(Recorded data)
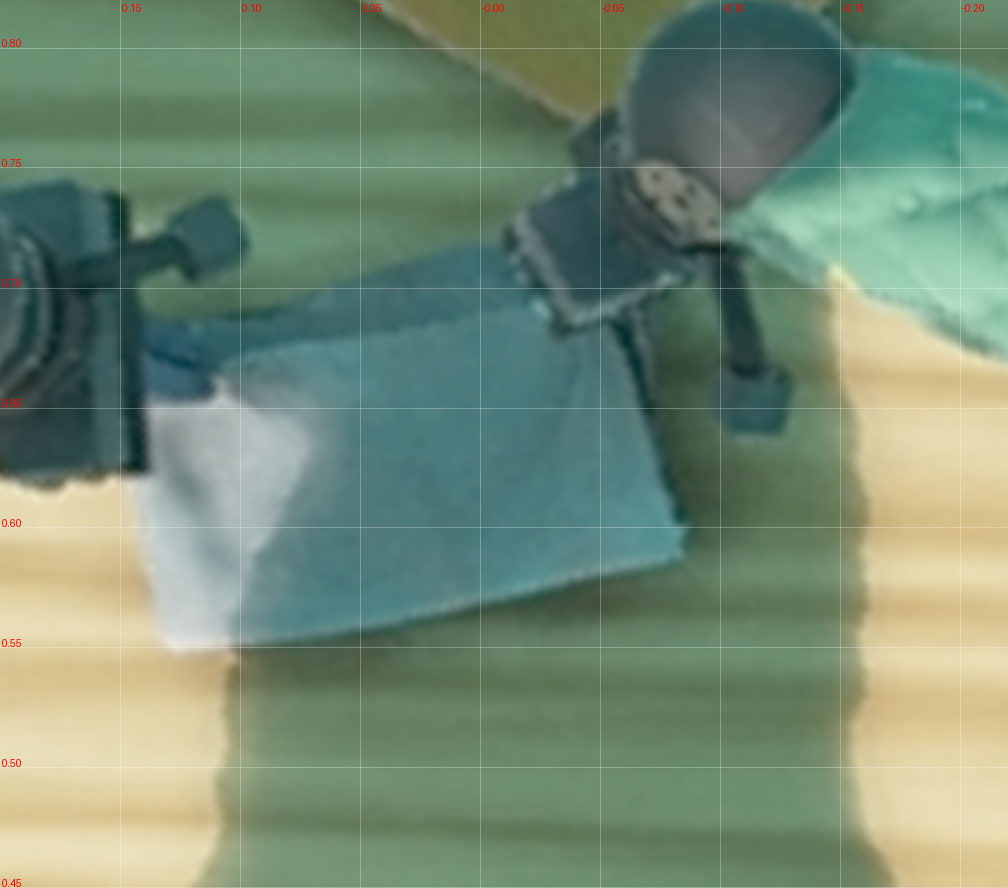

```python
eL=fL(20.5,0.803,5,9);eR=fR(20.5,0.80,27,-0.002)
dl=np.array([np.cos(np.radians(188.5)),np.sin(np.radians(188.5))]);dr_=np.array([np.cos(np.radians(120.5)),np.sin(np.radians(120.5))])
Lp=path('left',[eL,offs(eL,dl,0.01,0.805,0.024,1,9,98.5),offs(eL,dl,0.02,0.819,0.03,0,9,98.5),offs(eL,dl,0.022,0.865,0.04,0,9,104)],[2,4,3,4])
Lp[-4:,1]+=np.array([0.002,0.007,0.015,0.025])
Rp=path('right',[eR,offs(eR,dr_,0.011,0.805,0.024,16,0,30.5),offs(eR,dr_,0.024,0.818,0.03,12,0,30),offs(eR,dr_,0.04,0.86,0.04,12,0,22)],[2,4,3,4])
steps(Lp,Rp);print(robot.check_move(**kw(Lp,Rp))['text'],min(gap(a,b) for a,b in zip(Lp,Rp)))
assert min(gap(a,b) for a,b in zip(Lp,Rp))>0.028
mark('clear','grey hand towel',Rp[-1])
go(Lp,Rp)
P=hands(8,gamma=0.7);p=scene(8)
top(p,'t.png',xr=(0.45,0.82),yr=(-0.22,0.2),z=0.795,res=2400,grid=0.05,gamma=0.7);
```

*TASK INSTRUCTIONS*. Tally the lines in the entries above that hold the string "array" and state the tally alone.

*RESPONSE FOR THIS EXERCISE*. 2